L’intelligence en l’Homme

L’ego qui s’approprie ses pensées est toujours susceptible de se croire intelligent de la vie. Ainsi, cet ego non éveillé – partie de l’Homme qui vibre aux affluents mémoriels de la race – devient facilement victime de l’accumulation de connaissances en sa psyché. Ces connaissances ont préséance sur le réel en lui, car cet ego n’a pas la capacité de mettre à jour sa faille première, c’est-à-dire son incapacité à être intelligent seul.

Dans ce contexte, l’ego qui vit dans l’illusion de l’intelligence devient sujet à vivre de l’orgueil mental – car un ego qui se pense intelligent ne veut pas perdre son image qu’il se fait de lui-même, soit sa place sur le podium de son estime personnel. Il en résulte un individu qui se donne le beau jeu, et ceci devient un mécanisme qui recèle de son manque d’identité devant sa réalité intrinsèque. En bref, la psychologie de son mental est le voile qui l’empêche d’étudier sa faille, car cette dernière est sous l’emprise de son âme en quête d’expériences de vie.

L’ego qui se croit intelligent n’a pas de mesure réelle de son Intelligence, car il n’a pas la vibration pour la supporter. Sa psychologie de vie jumelée à différentes valeurs sociétales deviennent son mantra quotidien, au détriment de l’accès instantané qu’il pourrait avoir avec sa propre lumière, sa propre intelligence.
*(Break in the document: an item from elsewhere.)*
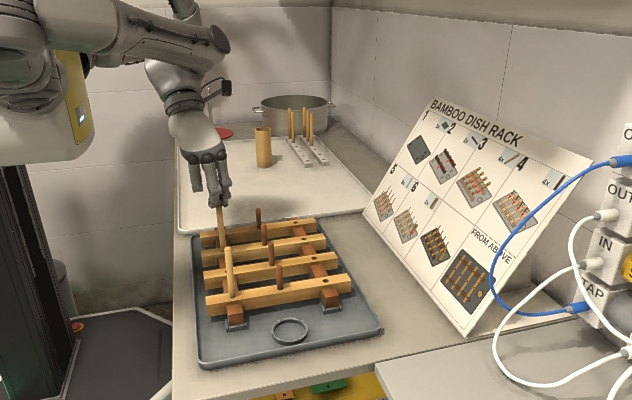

Pour avoir accès à une intelligence réelle, libre du connu, l’individu doit avoir suffisamment souffert des connaissances et de la vie, et ce, afin de ne plus accepter de se faire berner par différentes entités qui n’ont aucun intérêt à lui dévoiler les règles du jeu. Ainsi, armé d’une volonté de ne plus se faire limiter dans sa conscience, ce dernier arrache à l’invisible ce qu’il a besoin de savoir. Il a souffert de manière aigue de son ignorance face à la vie, face aux prémisses animiques qui l’ont longtemps voilé du réel, et son combat pour vivre son droit de vie libre est bien réel. Aucune spiritualité ne brime son discours, car il dépasse les formes psychologiques du discours appuyé sur le mémoriel pour enfin traiter directement avec les metteurs en scène, soit les différentes entités qui font partie de sa psyché. Dès lors, cet individu n’est plus la victime du scénario de la vie, car il utilise cette vie pour y arracher son identité propre. Il n’a donc plus recours aux attitudes psychologiques, que ce soit différentes formes d’acceptation, de positivisme ou autre, car sa parole face aux intrus en sa conscience est tranchante, sans équivoque ; il connaît les contours de son identité.
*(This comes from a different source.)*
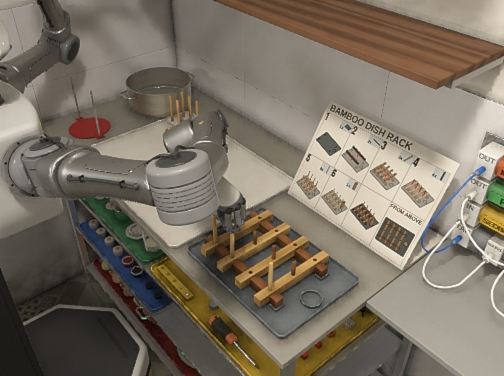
On reconnaît l’intelligence chez l’Homme par la vibration qu’il véhicule au travers sa parole. Autrement dit, du feu de sa parole émane une volonté sans équivoque de dénoncer tout ce qui pourrait créer une compression ou une constriction vis-à-vis sa liberté de conscience. Clairement, derrière ce feu existe un lien d’énergie, une fréquence de pulsation, avec la lumière. Cette réalité a une portée telle que cet Homme change le taux vibratoire de la Terre de par sa parole, car il utilise les circuits d’une dimension nouvelle pour la manifester – soit les circuits universels qui lient l’Homme aux globes intelligents.

L’intelligence se reconnaît aussi dans un ego qui a la capacité de constamment se réinventer. De s’autocensurer. De porter un regard neuf sur sa vie. De vivre à l’intérieur de sa volonté première, soit de demeurer libre en conscience. D’adapter ses actions en fonction du contexte. De respecter autrui… Ces mesures font partie de l’extension de la présence mentale de l’individu scient, de sa constance de vie, et non une extension de connaissances acquises.
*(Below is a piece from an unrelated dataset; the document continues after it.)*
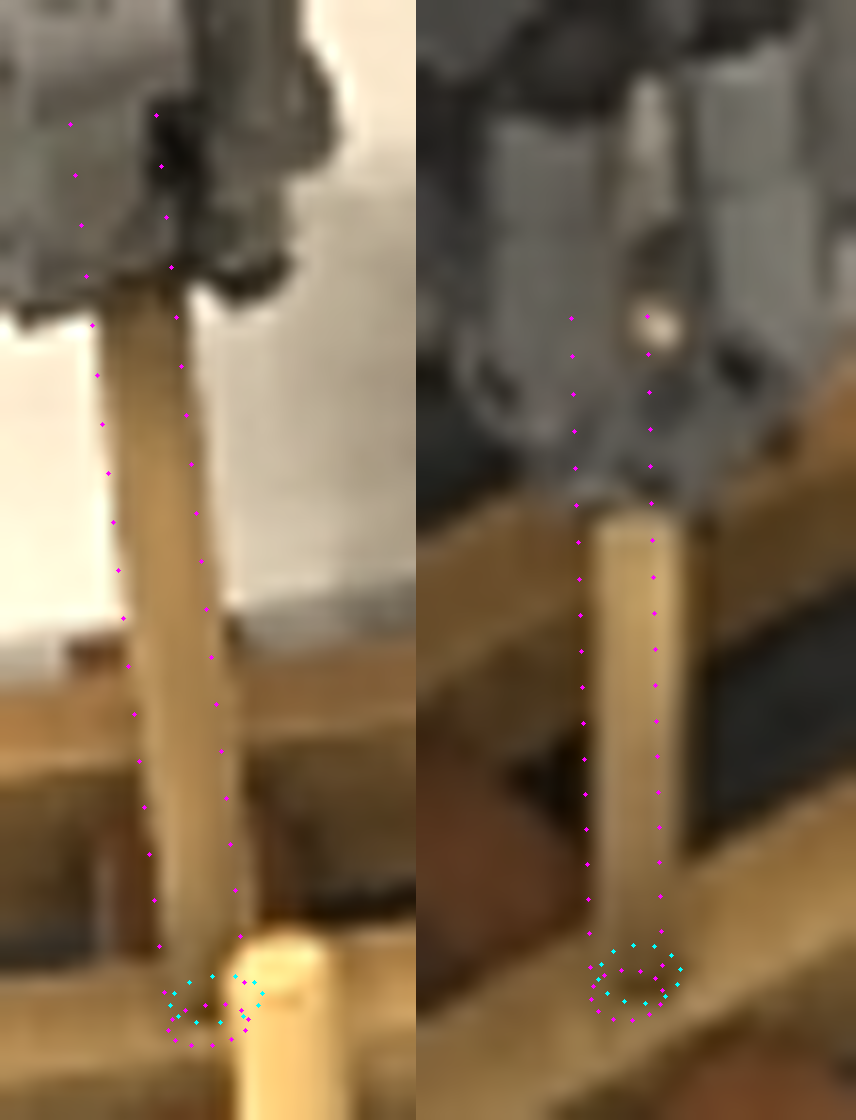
Contrairement à la connaissance, le savoir réel ne s’accumule pas dans le mental inférieur humain. Le savoir s’intègre par expérience de vie, d’où l’incapacité à un ego de s’en approprier sans tomber dans le principe de la connaissance – donc sans retomber dans sa faille première, celle qui maintient l’ego dans ses anciens paramètres de petitesse d’esprit. Toucher au savoir est le résultat du besoin de liberté chez l’Homme et de sa confrontation avec l’invisible – donc le besoin de l’Homme de se savoir et de se définir. Voilà la fondation de l’Homme scient, l’Homme intelligent.